Shotgun metagenomic sequencing identified 31 shared microbial species altered in both conditions (false discovery rate [FDR] < 0.25). Of these, 10 species, including Ruminococcus gnavus and Flavonifractor plautii, were consistently enriched in participants with adenomas. Simultaneously, 21 health-associated microbes, including Faecalibacterium prausnitzii, were significantly depleted in the adenoma-resected cohort.
In contrast to the ongoing CRC patients, participants in the adenoma-resected cohort rarely harbored oral-derived pathogens, which typically co-occur with CRC, e.g., Fusobacterium nucleatum, suggesting that these microbes may become more prominent later during cancer progression or may remain below stool-detection thresholds at the adenoma stage.
Fecal metabolome analyses identified 30 altered metabolites and 7 disrupted functional subpathways in participants who underwent adenoma resection. Inflammation-associated lipids, including sphingolipids and secondary bile acids like ursodeoxycholate, were found to be significantly enriched. Furthermore, the analyses identified 15 highly dysregulated metabolites, for which microbial community structures accounted for over 20% of their variance.
Finally, the data revealed that unique microbe-metabolite connections emerged independently of overall bacterial abundances. The most significant of these was a distinct link between Bilophila wadsworthia and alanine-containing dipeptides. These enduring changes correlated strongly with CRC-associated lifestyle factors, including higher BMI and less favorable dietary or physical activity patterns.
Conclusions
The present study is the first to empirically establish microbial and metabolic alterations detectable years after adenoma removal, even around a decade following these polyps’ resection. This lingering imbalance indicates a sustained host-microbiome axis that may contribute to ongoing colorectal cancer risk.

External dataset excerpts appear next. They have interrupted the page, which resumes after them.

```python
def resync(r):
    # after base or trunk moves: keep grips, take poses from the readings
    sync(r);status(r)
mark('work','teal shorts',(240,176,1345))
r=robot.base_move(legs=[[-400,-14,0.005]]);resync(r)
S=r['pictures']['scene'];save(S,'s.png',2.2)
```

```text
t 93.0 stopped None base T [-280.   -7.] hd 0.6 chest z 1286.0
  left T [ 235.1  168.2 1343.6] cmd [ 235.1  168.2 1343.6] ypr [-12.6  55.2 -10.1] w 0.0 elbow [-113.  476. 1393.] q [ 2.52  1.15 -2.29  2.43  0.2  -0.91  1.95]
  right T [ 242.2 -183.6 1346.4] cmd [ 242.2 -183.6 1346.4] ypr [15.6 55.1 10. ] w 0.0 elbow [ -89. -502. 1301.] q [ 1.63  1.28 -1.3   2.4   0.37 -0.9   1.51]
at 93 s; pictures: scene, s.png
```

Although the all-female cohort limits the study’s immediate generalizability across all populations, these findings suggest that effective prevention may need to go beyond structural adenoma removal. Future clinical strategies could integrate targeted lifestyle modifications and microbiome therapies to help reset the intestinal ecosystem and protect patients from future malignancies. However, because this was an observational study with a single post-resection stool collection, it cannot establish whether the microbiome and metabolome changes caused adenoma formation, resulted from it, or persisted because of other host, dietary, or environmental factors. The authors also noted that stool profiling may miss mucosa-adherent microbes and localized metabolic interactions.